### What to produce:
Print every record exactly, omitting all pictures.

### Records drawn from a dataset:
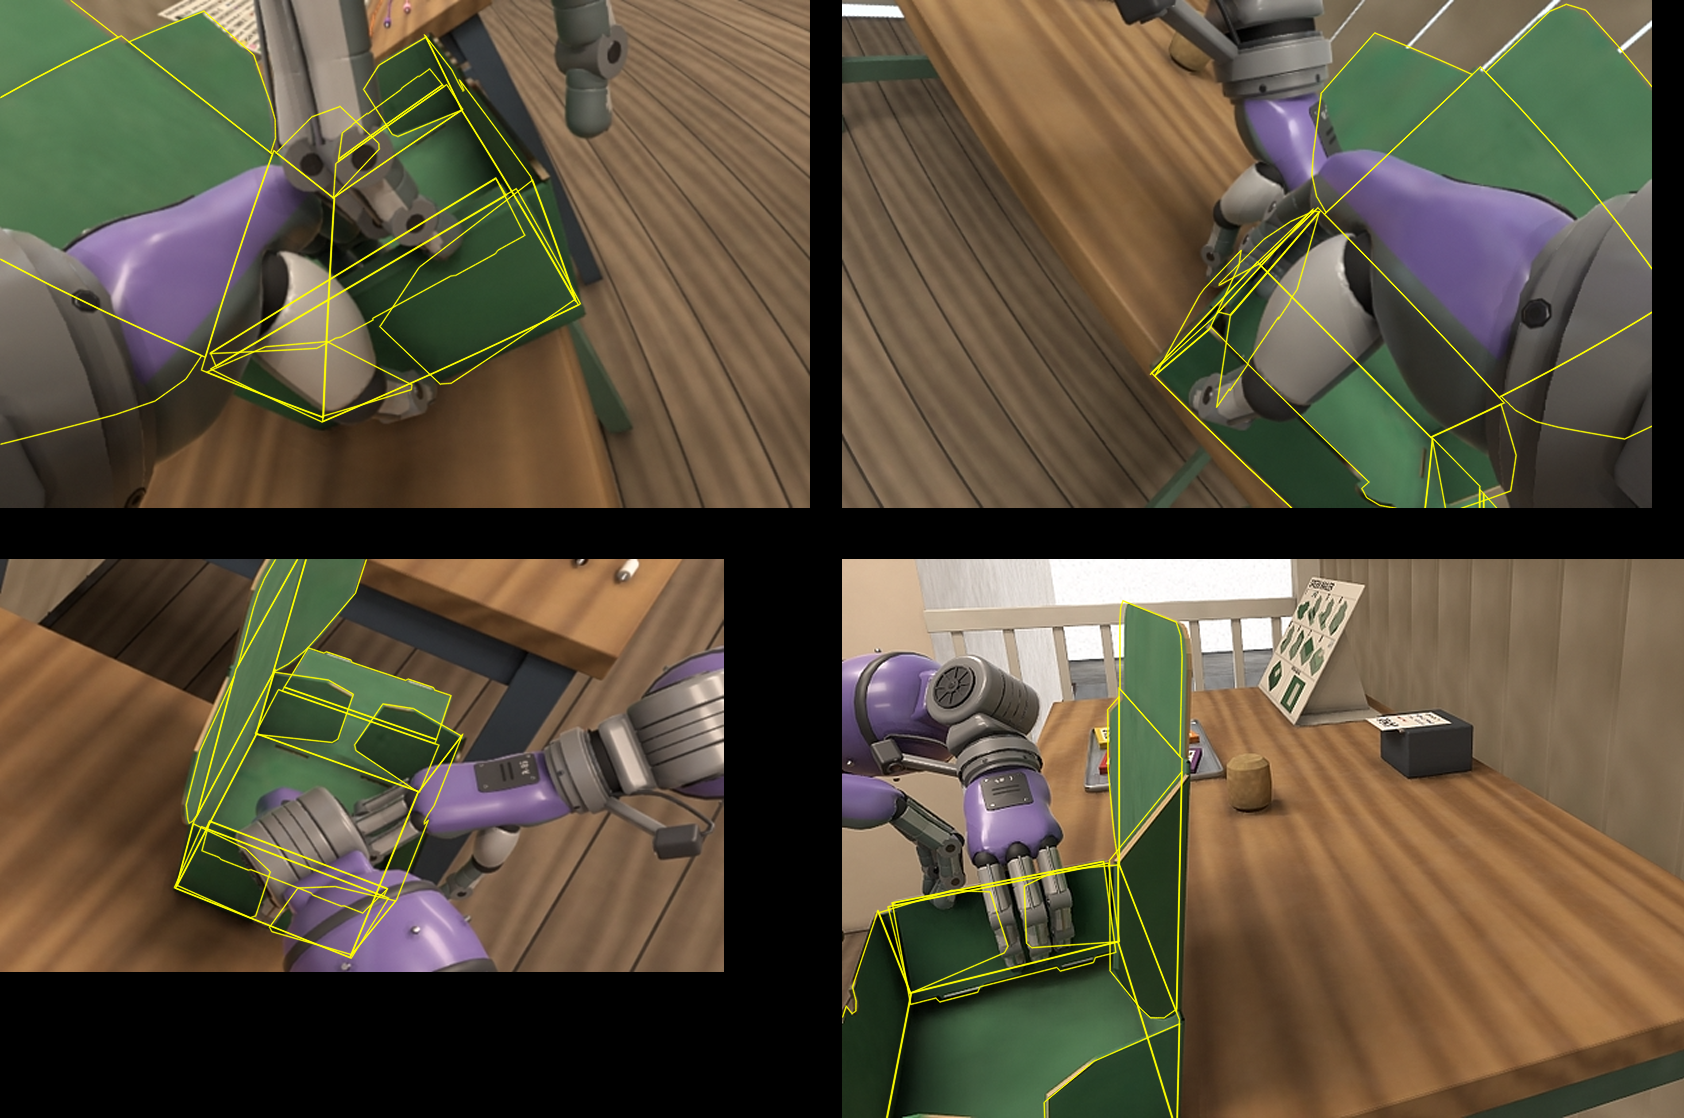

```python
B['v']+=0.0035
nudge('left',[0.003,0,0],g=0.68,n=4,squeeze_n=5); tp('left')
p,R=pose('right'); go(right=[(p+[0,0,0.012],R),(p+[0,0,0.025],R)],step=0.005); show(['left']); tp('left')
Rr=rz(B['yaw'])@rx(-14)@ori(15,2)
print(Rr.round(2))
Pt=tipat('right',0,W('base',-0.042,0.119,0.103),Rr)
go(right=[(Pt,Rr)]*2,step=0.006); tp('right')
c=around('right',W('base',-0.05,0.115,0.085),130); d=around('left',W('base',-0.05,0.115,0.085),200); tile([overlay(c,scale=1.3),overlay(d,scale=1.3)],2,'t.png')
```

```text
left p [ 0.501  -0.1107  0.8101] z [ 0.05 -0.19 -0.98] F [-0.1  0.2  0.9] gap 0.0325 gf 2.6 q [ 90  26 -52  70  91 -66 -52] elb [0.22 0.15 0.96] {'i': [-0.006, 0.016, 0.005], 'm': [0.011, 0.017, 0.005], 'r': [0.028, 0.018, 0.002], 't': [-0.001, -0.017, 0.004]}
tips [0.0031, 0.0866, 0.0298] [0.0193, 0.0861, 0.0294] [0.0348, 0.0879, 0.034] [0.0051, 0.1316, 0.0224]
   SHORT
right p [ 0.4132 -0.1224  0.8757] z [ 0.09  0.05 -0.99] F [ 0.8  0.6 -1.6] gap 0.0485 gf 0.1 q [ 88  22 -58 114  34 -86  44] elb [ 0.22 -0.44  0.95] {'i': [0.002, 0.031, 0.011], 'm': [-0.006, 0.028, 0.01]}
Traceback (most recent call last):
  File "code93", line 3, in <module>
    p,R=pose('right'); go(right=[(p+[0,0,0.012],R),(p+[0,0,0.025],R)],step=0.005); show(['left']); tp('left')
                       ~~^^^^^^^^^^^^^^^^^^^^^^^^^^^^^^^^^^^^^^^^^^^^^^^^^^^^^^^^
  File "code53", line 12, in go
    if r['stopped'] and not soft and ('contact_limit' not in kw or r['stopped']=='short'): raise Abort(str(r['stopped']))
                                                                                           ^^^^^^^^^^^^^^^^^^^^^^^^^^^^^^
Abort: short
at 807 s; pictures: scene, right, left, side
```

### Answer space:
```python
B['v']+=0.0035
nudge('left',[0.003,0,0],g=0.68,n=4,squeeze_n=5); tp('left')
p,R=pose('right'); go(right=[(p+[0,0,0.012],R),(p+[0,0,0.025],R)],step=0.005); show(['left']); tp('left')
Rr=rz(B['yaw'])@rx(-14)@ori(15,2)
print(Rr.round(2))
Pt=tipat('right',0,W('base',-0.042,0.119,0.103),Rr)
go(right=[(Pt,Rr)]*2,step=0.006); tp('right')
c=around('right',W('base',-0.05,0.115,0.085),130); d=around('left',W('base',-0.05,0.115,0.085),200); tile([overlay(c,scale=1.3),overlay(d,scale=1.3)],2,'t.png')
```

```text
left p [ 0.501  -0.1107  0.8101] z [ 0.05 -0.19 -0.98] F [-0.1  0.2  0.9] gap 0.0325 gf 2.6 q [ 90  26 -52  70  91 -66 -52] elb [0.22 0.15 0.96] {'i': [-0.006, 0.016, 0.005], 'm': [0.011, 0.017, 0.005], 'r': [0.028, 0.018, 0.002], 't': [-0.001, -0.017, 0.004]}
tips [0.0031, 0.0866, 0.0298] [0.0193, 0.0861, 0.0294] [0.0348, 0.0879, 0.034] [0.0051, 0.1316, 0.0224]
   SHORT
right p [ 0.4132 -0.1224  0.8757] z [ 0.09  0.05 -0.99] F [ 0.8  0.6 -1.6] gap 0.0485 gf 0.1 q [ 88  22 -58 114  34 -86  44] elb [ 0.22 -0.44  0.95] {'i': [0.002, 0.031, 0.011], 'm': [-0.006, 0.028, 0.01]}
Traceback (most recent call last):
  File "code93", line 3, in <module>
    p,R=pose('right'); go(right=[(p+[0,0,0.012],R),(p+[0,0,0.025],R)],step=0.005); show(['left']); tp('left')
                       ~~^^^^^^^^^^^^^^^^^^^^^^^^^^^^^^^^^^^^^^^^^^^^^^^^^^^^^^^^
  File "code53", line 12, in go
    if r['stopped'] and not soft and ('contact_limit' not in kw or r['stopped']=='short'): raise Abort(str(r['stopped']))
                                                                                           ^^^^^^^^^^^^^^^^^^^^^^^^^^^^^^
Abort: short
at 807 s; pictures: scene, right, left, side
```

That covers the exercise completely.